Angka ini menunjukkan bahwa kinerja perusahaan relatif stabil jika dibandingkan dengan periode yang sama pada tahun sebelumnya. Meskipun demikian, untuk tahun-tahun mendatang, Jasindo menargetkan pertumbuhan aset yang selaras dengan perkembangan bisnis. 

Gema menekankan pentingnya menjaga kualitas portofolio perusahaan agar tetap sehat dan sejalan dengan strategi jangka panjang yang telah disusun.

“Ke depannya, Asuransi Jasindo menargetkan pertumbuhan aset yang sejalan dengan pertumbuhan bisnis, dengan tetap menjaga prinsip kehati-hatian dan kualitas portofolio,” ungkap Gema. 

Jasindo berkomitmen untuk terus memperbaiki aspek-aspek fundamental dalam operasionalnya, memastikan bahwa setiap langkah yang diambil selaras dengan upaya menjaga keseimbangan antara risiko dan potensi keuntungan.

Tantangan dan Peluang di Tahun 2026

Meski proyeksi OJK terlihat positif, Jasindo tetap mewaspadai berbagai tantangan yang bisa memengaruhi kinerja di 2026. Selain dinamika risiko klaim, tantangan lainnya adalah dampak dari perubahan iklim yang dapat menyebabkan kerugian lebih besar bagi perusahaan asuransi. 

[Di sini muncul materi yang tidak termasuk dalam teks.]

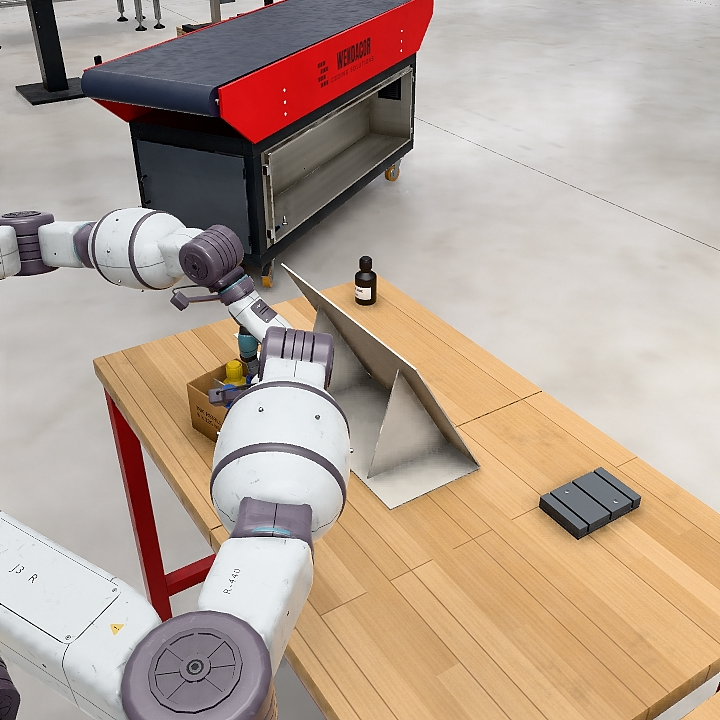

Oleh karena itu, penting bagi perusahaan untuk terus beradaptasi dengan kondisi pasar yang selalu berubah dan memperbarui strategi mitigasi risiko yang efektif.

Meskipun demikian, Gema optimistis bahwa dengan prinsip kehati-hatian yang diterapkan serta pengelolaan premi yang efisien, Jasindo dapat mengatasi tantangan tersebut dan tetap tumbuh secara berkelanjutan. 

Strategi diversifikasi portofolio, yang melibatkan pembukaan produk-produk asuransi baru serta pengelolaan klaim yang lebih hati-hati, menjadi kunci dalam menghadapi berbagai potensi risiko yang mungkin muncul.